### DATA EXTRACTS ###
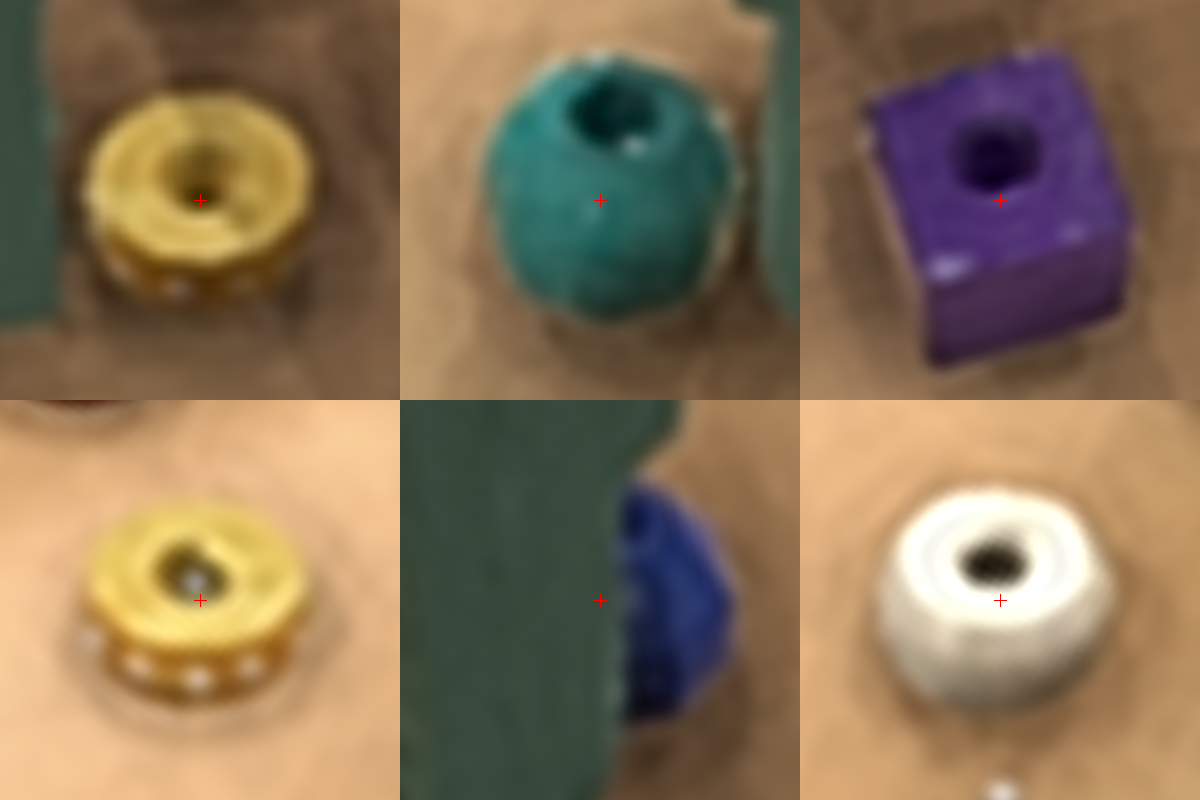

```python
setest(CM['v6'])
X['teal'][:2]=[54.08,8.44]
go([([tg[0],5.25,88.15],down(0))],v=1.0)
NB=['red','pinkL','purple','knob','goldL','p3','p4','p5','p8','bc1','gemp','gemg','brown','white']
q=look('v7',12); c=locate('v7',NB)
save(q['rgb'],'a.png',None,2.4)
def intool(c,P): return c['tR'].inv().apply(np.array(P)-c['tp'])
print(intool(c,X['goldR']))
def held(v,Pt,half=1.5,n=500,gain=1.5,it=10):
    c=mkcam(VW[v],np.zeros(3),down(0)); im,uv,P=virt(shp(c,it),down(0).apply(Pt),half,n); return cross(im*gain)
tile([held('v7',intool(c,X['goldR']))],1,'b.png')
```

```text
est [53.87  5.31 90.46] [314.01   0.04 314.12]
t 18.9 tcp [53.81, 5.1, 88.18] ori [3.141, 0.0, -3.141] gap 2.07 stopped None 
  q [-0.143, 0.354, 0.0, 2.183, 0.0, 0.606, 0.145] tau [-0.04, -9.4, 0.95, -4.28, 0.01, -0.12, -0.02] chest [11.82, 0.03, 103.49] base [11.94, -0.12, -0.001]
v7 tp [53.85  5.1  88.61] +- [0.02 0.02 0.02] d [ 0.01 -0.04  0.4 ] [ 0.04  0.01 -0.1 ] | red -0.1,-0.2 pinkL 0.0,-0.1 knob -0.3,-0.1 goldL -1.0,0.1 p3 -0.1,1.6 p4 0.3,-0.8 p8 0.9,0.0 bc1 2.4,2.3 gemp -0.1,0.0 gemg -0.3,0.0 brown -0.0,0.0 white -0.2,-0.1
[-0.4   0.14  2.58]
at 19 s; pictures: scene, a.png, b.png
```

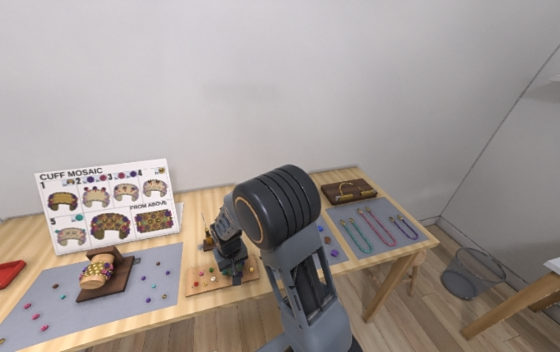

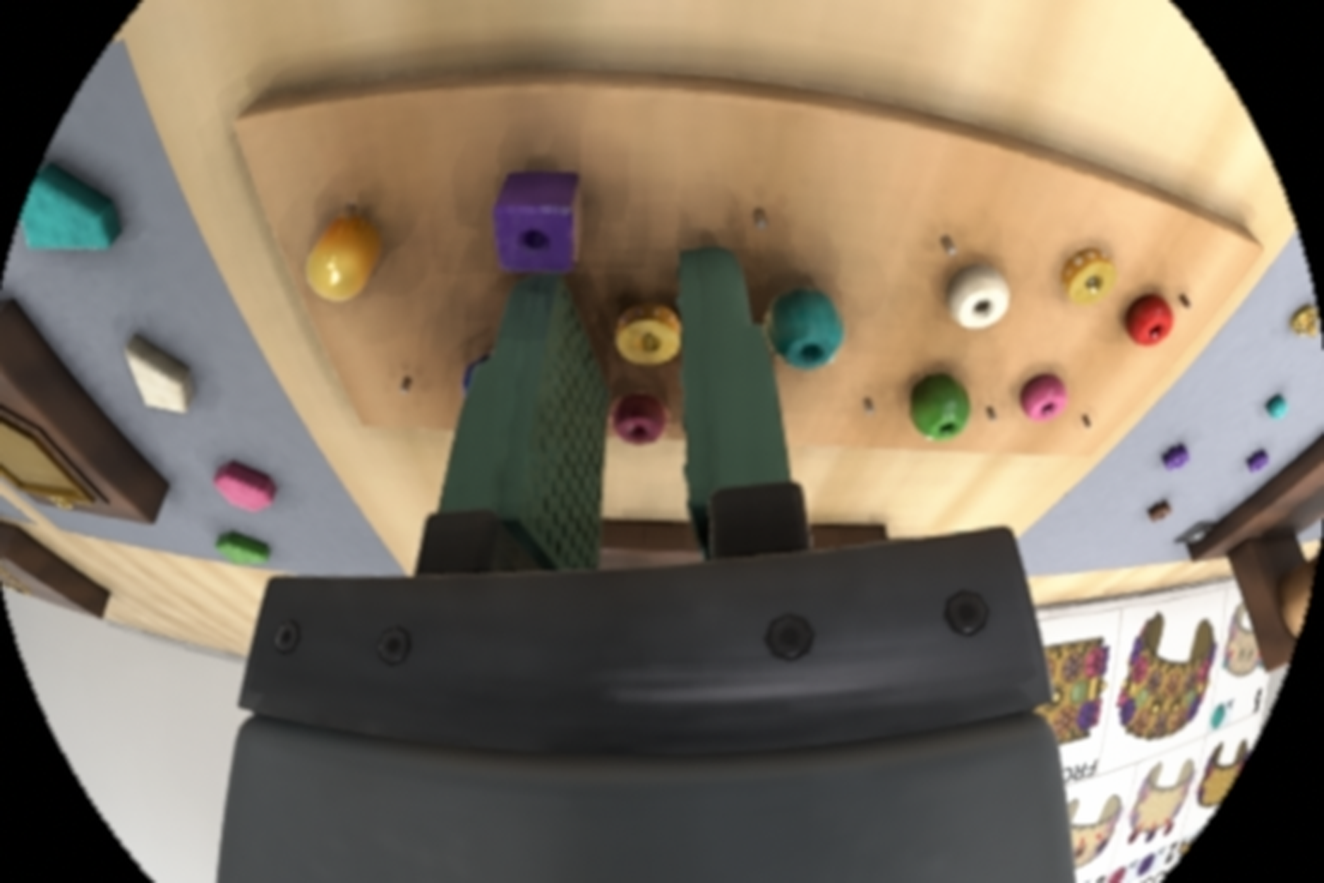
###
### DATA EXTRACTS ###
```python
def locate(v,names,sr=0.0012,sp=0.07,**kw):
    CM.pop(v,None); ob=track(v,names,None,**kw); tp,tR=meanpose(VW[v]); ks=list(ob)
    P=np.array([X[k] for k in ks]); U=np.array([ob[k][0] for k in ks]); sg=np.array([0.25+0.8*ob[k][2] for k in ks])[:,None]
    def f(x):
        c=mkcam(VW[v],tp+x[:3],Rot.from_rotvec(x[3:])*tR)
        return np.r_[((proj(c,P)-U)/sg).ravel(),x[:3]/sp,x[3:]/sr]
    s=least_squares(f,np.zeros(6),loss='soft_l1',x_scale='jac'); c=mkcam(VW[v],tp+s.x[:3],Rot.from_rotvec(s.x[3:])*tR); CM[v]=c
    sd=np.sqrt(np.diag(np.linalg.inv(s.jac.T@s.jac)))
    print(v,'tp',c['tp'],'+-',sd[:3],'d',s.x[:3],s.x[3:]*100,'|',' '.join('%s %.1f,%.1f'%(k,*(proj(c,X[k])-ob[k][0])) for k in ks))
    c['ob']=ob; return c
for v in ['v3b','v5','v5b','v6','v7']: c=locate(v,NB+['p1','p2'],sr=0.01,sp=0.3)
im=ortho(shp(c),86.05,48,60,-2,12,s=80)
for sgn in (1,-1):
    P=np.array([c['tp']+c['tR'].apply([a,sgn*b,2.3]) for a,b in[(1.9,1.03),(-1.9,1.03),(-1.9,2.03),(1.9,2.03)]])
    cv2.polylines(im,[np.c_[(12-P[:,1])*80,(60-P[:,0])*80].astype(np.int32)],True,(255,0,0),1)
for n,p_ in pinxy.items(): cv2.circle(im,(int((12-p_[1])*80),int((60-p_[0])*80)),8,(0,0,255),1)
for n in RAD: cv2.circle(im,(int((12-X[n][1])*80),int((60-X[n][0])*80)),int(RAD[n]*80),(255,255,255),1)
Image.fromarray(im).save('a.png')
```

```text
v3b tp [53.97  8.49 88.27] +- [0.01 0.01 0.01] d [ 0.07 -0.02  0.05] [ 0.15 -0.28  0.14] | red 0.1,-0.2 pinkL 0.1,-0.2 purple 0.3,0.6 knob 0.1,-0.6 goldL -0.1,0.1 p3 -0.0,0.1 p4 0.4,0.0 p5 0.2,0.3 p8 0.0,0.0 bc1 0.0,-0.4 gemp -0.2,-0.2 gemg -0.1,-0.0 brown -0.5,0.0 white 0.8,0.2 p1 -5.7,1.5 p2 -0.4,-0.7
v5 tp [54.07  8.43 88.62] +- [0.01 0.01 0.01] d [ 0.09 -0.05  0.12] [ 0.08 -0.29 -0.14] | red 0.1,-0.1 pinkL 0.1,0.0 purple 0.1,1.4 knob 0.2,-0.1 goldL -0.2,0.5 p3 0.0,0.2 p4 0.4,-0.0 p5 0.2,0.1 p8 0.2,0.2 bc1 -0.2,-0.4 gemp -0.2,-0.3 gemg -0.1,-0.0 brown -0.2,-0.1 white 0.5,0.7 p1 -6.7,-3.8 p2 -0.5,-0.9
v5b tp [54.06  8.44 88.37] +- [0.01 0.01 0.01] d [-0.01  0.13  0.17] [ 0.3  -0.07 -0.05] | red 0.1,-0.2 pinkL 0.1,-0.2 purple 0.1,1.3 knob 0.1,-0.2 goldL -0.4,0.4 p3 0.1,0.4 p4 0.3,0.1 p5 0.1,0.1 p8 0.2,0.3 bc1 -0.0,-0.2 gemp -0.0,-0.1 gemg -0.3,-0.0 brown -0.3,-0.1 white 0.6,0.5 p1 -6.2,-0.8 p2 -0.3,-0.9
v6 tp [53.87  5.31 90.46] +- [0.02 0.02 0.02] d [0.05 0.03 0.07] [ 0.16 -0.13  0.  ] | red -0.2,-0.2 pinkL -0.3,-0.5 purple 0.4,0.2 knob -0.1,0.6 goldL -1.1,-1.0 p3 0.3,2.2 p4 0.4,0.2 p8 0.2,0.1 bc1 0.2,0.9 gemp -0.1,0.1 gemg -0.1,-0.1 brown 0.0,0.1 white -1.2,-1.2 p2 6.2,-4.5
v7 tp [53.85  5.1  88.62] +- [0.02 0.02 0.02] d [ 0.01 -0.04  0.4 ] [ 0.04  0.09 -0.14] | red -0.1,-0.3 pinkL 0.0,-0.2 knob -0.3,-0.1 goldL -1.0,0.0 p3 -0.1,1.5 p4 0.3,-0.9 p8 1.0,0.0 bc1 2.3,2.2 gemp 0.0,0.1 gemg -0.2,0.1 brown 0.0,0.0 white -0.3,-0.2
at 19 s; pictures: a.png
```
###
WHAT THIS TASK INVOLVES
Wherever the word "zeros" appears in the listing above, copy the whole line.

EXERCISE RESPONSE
    c=mkcam(VW[v],np.zeros(3),down(0)); im,uv,P=virt(shp(c,it),down(0).apply(Pt),half,n); return cross(im*gain)
    s=least_squares(f,np.zeros(6),loss='soft_l1',x_scale='jac'); c=mkcam(VW[v],tp+s.x[:3],Rot.from_rotvec(s.x[3:])*tR); CM[v]=c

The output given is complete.